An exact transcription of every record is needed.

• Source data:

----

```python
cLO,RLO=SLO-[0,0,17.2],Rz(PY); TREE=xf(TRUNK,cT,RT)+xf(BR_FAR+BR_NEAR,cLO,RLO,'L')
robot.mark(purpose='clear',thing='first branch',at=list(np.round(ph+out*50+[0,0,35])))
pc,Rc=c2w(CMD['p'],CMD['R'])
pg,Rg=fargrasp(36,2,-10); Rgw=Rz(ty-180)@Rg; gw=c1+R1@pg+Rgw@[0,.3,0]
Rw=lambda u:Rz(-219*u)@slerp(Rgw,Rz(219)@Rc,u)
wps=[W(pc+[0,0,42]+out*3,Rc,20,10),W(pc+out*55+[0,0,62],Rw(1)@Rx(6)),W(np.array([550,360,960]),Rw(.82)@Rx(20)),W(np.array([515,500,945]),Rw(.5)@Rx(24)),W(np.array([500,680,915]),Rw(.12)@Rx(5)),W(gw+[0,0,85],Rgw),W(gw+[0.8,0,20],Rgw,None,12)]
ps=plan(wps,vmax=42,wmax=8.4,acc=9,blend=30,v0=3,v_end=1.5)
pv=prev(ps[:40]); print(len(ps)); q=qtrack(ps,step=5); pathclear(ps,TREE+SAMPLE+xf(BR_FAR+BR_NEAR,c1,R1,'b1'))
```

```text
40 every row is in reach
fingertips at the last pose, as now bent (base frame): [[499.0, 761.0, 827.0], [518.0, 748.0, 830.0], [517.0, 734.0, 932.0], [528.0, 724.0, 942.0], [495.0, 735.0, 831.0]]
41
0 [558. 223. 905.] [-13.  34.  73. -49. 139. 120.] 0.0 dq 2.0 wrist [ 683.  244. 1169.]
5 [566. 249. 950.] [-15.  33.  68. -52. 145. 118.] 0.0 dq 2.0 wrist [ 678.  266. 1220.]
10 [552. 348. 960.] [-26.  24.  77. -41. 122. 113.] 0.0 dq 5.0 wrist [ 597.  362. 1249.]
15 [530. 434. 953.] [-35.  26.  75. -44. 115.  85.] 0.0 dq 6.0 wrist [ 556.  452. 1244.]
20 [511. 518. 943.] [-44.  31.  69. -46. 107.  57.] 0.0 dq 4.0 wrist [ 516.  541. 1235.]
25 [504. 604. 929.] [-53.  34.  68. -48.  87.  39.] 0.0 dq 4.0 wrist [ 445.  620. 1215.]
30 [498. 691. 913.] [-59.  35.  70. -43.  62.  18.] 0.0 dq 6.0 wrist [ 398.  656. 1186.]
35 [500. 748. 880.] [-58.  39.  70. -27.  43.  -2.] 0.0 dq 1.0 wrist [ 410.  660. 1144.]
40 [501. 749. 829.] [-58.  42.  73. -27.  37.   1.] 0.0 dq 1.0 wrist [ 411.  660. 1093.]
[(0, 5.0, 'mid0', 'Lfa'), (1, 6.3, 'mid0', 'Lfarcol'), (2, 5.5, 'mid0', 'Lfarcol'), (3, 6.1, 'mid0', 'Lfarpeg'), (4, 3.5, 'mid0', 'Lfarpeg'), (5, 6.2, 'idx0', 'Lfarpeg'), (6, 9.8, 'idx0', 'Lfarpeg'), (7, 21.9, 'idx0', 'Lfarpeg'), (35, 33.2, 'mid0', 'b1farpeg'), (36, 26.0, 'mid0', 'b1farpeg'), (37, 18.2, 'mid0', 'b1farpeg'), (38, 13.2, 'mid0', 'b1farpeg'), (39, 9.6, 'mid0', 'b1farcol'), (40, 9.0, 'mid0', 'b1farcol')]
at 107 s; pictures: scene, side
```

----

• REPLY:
```python
cLO,RLO=SLO-[0,0,17.2],Rz(PY); TREE=xf(TRUNK,cT,RT)+xf(BR_FAR+BR_NEAR,cLO,RLO,'L')
robot.mark(purpose='clear',thing='first branch',at=list(np.round(ph+out*50+[0,0,35])))
pc,Rc=c2w(CMD['p'],CMD['R'])
pg,Rg=fargrasp(36,2,-10); Rgw=Rz(ty-180)@Rg; gw=c1+R1@pg+Rgw@[0,.3,0]
Rw=lambda u:Rz(-219*u)@slerp(Rgw,Rz(219)@Rc,u)
wps=[W(pc+[0,0,42]+out*3,Rc,20,10),W(pc+out*55+[0,0,62],Rw(1)@Rx(6)),W(np.array([550,360,960]),Rw(.82)@Rx(20)),W(np.array([515,500,945]),Rw(.5)@Rx(24)),W(np.array([500,680,915]),Rw(.12)@Rx(5)),W(gw+[0,0,85],Rgw),W(gw+[0.8,0,20],Rgw,None,12)]
ps=plan(wps,vmax=42,wmax=8.4,acc=9,blend=30,v0=3,v_end=1.5)
pv=prev(ps[:40]); print(len(ps)); q=qtrack(ps,step=5); pathclear(ps,TREE+SAMPLE+xf(BR_FAR+BR_NEAR,c1,R1,'b1'))
```

```text
40 every row is in reach
fingertips at the last pose, as now bent (base frame): [[499.0, 761.0, 827.0], [518.0, 748.0, 830.0], [517.0, 734.0, 932.0], [528.0, 724.0, 942.0], [495.0, 735.0, 831.0]]
41
0 [558. 223. 905.] [-13.  34.  73. -49. 139. 120.] 0.0 dq 2.0 wrist [ 683.  244. 1169.]
5 [566. 249. 950.] [-15.  33.  68. -52. 145. 118.] 0.0 dq 2.0 wrist [ 678.  266. 1220.]
10 [552. 348. 960.] [-26.  24.  77. -41. 122. 113.] 0.0 dq 5.0 wrist [ 597.  362. 1249.]
15 [530. 434. 953.] [-35.  26.  75. -44. 115.  85.] 0.0 dq 6.0 wrist [ 556.  452. 1244.]
20 [511. 518. 943.] [-44.  31.  69. -46. 107.  57.] 0.0 dq 4.0 wrist [ 516.  541. 1235.]
25 [504. 604. 929.] [-53.  34.  68. -48.  87.  39.] 0.0 dq 4.0 wrist [ 445.  620. 1215.]
30 [498. 691. 913.] [-59.  35.  70. -43.  62.  18.] 0.0 dq 6.0 wrist [ 398.  656. 1186.]
35 [500. 748. 880.] [-58.  39.  70. -27.  43.  -2.] 0.0 dq 1.0 wrist [ 410.  660. 1144.]
40 [501. 749. 829.] [-58.  42.  73. -27.  37.   1.] 0.0 dq 1.0 wrist [ 411.  660. 1093.]
[(0, 5.0, 'mid0', 'Lfa'), (1, 6.3, 'mid0', 'Lfarcol'), (2, 5.5, 'mid0', 'Lfarcol'), (3, 6.1, 'mid0', 'Lfarpeg'), (4, 3.5, 'mid0', 'Lfarpeg'), (5, 6.2, 'idx0', 'Lfarpeg'), (6, 9.8, 'idx0', 'Lfarpeg'), (7, 21.9, 'idx0', 'Lfarpeg'), (35, 33.2, 'mid0', 'b1farpeg'), (36, 26.0, 'mid0', 'b1farpeg'), (37, 18.2, 'mid0', 'b1farpeg'), (38, 13.2, 'mid0', 'b1farpeg'), (39, 9.6, 'mid0', 'b1farcol'), (40, 9.0, 'mid0', 'b1farcol')]
at 107 s; pictures: scene, side
```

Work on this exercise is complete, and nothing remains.